On Mr. Obama, in his campaigns for the nomination and then for the actual job, I don't think he said much about Mexico. He voted in favour of the wall during the Bush administration. He said nice things to the National Rifle Association during the election.

This suggests, in his first period in power in any case, that he's not going to look at the root cause of the drug problem, namely, the consumer demand for drugs, which itself causes the cartels to make their huge profits and kill off thousands and thousands of people in Mexico. Also, he hasn't shown any willingness to risk political capital on the immigration question.

Nevertheless, he is obviously conscious of the Mexican problem, but given his other priorities, which are urgent on the economic front and urgent on the international financial front, I wouldn't expect him to spend political capital on Mexico.

4:05 p.m.

Conservative

The Chair Conservative Kevin Sorenson

Thank you, Mr. Clarkson.

We'll move to Monsieur Crête.

4:05 p.m.

Bloc

Paul Crête Bloc Montmagny—L'Islet—Kamouraska—Rivière-du-Loup, QC

Thank you, Mr. Chairman. I'll be sharing the time allotted to me with Ms. Deschamps.

I would ask each of you to suggest to us an action that must be given priority. Everyone in Canada agrees on the importance of our relationship with the United States. Is there a single action that you would like to see expanded or put forward? I would appreciate a brief response from each of the three participants.

4:05 p.m.

Professor, Political Science, University of Toronto

Prof. Stephen Clarkson

Perceptions of terrorism should be changed because U.S. paranoia is the principal factor undermining the entire vision of an integrated North America. It's this unreal paranoia that leads Americans to close their borders as much as possible. That's also the Mexican priority.

4:10 p.m.

Bloc

Paul Crête Bloc Montmagny—L'Islet—Kamouraska—Rivière-du-Loup, QC

Mr. Grenier.

4:10 p.m.

Associate Professor, Department of Political Science, Laval University, As an Individual

Carl Grenier

I'd say the priority is here in Ottawa.

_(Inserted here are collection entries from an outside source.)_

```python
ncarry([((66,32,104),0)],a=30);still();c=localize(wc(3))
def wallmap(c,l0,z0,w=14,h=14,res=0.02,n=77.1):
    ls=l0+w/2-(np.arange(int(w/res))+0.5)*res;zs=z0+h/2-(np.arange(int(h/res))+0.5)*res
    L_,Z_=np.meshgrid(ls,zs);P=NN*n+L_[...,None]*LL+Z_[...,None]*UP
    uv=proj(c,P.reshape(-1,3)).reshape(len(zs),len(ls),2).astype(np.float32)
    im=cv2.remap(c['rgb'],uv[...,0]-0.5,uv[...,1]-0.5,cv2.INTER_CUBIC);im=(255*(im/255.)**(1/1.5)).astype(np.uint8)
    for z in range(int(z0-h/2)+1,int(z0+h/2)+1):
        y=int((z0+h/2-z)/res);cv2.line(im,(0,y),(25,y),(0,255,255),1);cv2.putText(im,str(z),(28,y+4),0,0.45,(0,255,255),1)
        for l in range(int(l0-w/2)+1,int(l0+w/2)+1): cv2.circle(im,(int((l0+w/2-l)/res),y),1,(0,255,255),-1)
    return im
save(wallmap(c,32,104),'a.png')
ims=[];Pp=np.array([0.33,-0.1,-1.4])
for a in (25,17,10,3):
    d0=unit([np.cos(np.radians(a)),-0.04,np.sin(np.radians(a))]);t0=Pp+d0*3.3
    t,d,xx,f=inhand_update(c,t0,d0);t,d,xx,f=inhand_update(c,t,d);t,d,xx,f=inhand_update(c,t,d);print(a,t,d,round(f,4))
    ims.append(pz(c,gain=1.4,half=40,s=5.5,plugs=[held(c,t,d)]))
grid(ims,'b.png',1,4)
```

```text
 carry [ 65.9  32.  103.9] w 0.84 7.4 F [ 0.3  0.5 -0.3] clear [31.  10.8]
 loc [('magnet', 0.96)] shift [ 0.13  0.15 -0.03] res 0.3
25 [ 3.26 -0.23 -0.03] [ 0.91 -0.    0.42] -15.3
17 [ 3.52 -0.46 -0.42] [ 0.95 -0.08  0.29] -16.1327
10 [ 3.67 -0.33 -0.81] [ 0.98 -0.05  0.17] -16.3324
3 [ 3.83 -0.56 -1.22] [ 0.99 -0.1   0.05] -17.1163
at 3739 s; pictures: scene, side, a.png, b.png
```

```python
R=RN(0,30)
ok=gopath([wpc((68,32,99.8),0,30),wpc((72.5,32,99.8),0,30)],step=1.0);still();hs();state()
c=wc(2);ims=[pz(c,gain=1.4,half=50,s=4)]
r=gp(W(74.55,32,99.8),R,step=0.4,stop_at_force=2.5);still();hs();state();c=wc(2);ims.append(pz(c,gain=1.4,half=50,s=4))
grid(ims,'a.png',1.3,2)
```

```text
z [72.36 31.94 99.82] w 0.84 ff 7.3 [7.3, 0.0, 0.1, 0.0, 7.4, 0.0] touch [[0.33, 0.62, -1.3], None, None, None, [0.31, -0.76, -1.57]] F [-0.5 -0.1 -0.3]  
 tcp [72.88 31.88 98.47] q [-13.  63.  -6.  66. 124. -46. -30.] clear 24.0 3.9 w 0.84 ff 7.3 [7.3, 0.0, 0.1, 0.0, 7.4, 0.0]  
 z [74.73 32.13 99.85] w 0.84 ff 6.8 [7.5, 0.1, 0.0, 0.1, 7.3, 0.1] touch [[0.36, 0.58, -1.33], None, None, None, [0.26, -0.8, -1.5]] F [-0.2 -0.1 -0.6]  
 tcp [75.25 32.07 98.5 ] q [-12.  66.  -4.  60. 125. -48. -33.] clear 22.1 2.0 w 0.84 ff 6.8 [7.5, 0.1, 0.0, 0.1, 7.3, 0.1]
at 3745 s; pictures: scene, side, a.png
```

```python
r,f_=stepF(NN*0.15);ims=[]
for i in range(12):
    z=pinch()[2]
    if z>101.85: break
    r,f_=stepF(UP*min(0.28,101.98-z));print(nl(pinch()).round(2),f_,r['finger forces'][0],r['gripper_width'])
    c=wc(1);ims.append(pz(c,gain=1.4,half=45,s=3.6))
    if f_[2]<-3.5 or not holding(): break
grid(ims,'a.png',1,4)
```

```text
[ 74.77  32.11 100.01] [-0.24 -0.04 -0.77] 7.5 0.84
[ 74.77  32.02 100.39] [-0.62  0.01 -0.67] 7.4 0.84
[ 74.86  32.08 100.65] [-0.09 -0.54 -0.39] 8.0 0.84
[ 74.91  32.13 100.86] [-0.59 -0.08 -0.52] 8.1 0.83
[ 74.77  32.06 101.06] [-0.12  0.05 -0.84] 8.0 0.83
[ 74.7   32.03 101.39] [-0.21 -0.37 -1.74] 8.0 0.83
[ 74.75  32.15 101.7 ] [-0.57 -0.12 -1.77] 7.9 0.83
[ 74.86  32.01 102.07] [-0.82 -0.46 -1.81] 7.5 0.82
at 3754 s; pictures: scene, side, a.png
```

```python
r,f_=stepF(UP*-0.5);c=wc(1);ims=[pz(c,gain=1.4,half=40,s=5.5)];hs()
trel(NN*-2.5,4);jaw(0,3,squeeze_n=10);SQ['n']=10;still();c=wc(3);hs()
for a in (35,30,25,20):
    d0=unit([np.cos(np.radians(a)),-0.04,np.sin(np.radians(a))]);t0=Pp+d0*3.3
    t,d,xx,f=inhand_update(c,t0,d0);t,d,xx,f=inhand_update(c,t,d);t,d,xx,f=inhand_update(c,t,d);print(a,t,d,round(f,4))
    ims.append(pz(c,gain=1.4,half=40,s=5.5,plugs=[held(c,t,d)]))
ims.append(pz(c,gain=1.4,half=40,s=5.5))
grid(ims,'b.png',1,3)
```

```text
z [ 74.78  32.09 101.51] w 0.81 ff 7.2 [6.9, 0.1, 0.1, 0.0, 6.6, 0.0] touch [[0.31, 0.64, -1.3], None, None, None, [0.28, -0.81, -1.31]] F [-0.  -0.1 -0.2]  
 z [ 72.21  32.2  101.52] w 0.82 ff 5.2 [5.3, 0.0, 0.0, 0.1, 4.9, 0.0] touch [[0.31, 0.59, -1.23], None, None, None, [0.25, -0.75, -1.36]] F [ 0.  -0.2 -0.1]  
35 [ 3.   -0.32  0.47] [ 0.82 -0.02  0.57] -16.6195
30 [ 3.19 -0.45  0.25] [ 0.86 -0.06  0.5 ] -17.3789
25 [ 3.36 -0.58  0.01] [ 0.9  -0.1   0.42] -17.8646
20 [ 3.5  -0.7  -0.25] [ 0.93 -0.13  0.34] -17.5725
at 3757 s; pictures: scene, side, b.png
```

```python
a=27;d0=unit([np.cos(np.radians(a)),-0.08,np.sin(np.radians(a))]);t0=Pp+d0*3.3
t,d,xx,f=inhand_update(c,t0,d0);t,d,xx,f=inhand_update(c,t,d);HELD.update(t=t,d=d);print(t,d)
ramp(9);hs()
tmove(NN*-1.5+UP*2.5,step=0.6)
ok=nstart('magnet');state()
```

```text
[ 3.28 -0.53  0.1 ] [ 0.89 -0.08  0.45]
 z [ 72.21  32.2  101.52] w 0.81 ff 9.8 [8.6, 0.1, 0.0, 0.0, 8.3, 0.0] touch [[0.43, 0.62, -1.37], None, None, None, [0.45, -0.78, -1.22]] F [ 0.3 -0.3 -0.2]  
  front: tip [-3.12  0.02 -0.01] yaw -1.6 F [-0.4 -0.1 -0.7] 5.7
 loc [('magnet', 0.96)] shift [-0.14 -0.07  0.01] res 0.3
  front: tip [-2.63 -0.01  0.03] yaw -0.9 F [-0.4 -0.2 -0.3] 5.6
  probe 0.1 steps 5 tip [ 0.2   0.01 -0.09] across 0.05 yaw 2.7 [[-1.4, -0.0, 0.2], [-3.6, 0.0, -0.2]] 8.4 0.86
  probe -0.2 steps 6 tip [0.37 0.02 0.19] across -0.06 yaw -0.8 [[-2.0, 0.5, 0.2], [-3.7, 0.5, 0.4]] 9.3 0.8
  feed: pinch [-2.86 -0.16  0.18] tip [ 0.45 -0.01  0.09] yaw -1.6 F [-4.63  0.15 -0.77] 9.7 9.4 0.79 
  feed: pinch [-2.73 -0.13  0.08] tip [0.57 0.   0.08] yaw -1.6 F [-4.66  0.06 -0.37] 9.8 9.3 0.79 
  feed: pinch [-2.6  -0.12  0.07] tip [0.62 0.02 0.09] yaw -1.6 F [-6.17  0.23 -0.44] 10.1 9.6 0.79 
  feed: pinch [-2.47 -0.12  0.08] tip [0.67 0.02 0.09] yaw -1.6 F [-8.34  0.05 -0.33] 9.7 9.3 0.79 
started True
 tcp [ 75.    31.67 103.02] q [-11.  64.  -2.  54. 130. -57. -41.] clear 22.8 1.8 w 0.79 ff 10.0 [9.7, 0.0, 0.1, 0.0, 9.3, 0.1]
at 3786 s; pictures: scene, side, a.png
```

I think that, when you commit to a dispute settlement system, for example—and I differ with Mr. McRae here—you stick to it. We must be prepared, precisely as he said, to lose if we lose and to apply sanctions. Obviously, the partner must do the same thing. Given the asymmetry in relations between Canada and the United States, which won't be disappearing any time soon, we really must not constantly go back to diplomacy. We don't carry enough weight to do that. So we have to rely on the system and make it work properly.

4:10 p.m.

Bloc

Paul Crête Bloc Montmagny—L'Islet—Kamouraska—Rivière-du-Loup, QC

Asymmetry, that's our 30 million citizens versus 300 million in the United States. That's 10% of their economic weight.

4:10 p.m.

Associate Professor, Department of Political Science, Laval University, As an Individual

Carl Grenier

That's it.

4:10 p.m.

Bloc

Paul Crête Bloc Montmagny—L'Islet—Kamouraska—Rivière-du-Loup, QC

Mr. McRae.

4:10 p.m.

Prof. Donald McRae

I'd like to move to a slightly different area and something that also concerns me--I believe you'll have hearings on this at a somewhat later stage--and that is the Arctic. I would say to stop being so defensive about what we think the United States thinks about the Arctic, to simply go ahead and act as if the Arctic archipelago and the Northwest Passage are Canadian and run by Canada and not be concerned about what the United States says.